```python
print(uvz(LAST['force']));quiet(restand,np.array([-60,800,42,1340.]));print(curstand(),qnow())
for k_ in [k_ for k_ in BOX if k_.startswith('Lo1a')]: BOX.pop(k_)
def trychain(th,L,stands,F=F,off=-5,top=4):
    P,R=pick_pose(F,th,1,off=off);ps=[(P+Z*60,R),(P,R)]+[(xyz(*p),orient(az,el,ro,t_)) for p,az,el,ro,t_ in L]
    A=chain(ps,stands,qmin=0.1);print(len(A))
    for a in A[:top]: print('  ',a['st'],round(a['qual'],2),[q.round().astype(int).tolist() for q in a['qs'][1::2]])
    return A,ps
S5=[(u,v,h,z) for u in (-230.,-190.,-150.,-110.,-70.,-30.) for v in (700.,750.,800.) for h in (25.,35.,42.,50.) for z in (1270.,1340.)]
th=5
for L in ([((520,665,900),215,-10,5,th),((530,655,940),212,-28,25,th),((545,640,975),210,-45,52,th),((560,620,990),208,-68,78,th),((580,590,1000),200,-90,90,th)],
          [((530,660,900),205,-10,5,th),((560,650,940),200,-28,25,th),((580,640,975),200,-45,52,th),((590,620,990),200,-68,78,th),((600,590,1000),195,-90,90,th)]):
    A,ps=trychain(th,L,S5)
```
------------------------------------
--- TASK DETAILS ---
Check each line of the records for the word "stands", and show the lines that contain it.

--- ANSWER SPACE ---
def trychain(th,L,stands,F=F,off=-5,top=4):
    A=chain(ps,stands,qmin=0.1);print(len(A))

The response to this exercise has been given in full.